Sunday, May 3, 2026

Zombie Apocalypse: Doomsday-Z GPT Offers Guide




tl;dr: as of this writing, don't bother with any goals past Level 150. The game makes it essentially impossible to proceed a little past there, even if spending money (details below). Also, don't bother spending money, level 100 can be reached in a couple days without it. You may want to hang back a little while on this one and see if they ever address this with future updates.


ZA: Doomsday-Z is kind of a House of the Dead / Virtua Cop knockoff until level 18, when it also occasionally becomes the Ukraine War Simulator and has Wifebeater Gopniks and drones team up with the zombies to take you on. 

In general, the assault rifles/machines guns are best to stick with as you'll often have to shoot posted-up enemies at long distances.

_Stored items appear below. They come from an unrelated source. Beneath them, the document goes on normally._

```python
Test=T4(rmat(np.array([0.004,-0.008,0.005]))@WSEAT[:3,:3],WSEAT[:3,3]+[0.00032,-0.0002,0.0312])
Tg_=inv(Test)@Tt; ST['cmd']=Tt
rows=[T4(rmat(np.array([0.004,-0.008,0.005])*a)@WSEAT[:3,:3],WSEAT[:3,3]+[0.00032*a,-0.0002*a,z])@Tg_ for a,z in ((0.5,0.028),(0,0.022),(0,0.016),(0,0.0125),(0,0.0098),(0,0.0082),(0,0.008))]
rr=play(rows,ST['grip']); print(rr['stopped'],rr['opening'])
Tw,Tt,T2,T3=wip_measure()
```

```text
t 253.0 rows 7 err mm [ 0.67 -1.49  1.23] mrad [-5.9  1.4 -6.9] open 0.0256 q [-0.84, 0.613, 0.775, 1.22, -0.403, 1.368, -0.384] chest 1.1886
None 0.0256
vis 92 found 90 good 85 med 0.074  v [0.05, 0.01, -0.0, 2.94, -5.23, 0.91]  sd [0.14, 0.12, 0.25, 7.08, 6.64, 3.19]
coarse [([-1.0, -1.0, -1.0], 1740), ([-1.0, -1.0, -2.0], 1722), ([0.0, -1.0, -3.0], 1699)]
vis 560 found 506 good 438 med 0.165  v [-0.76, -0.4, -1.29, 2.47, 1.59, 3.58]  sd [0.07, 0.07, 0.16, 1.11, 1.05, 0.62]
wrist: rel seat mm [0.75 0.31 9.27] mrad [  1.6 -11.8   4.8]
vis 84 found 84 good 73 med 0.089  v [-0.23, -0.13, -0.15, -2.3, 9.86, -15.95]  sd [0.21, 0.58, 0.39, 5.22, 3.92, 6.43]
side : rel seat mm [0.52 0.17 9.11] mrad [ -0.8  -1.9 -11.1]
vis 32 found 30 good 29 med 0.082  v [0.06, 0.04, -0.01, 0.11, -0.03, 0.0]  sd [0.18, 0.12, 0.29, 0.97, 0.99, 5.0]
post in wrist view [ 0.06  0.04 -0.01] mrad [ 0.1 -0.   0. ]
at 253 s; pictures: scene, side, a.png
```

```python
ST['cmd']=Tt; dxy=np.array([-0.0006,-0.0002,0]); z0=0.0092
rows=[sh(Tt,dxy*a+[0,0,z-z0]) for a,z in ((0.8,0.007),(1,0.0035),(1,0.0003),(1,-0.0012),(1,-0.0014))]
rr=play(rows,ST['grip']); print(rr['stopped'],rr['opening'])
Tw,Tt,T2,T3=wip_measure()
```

There are occasional levels where a shotgun is useful but a good rifle is always useful.

That said, also pretty much upgrade guns whenever they offer at least two or three thousand more power. The game doesn't tell you but the power rating also influences how much health you have / damage you can take. For most weapons don't bother upgrading too much unless you're stuck on one for a long time. 

The very first thing to do is go into the game's settings and adjust the sensitivity. It defaults to very low and will have you scraping all around the screen to aim. I found setting it toward the middle was best.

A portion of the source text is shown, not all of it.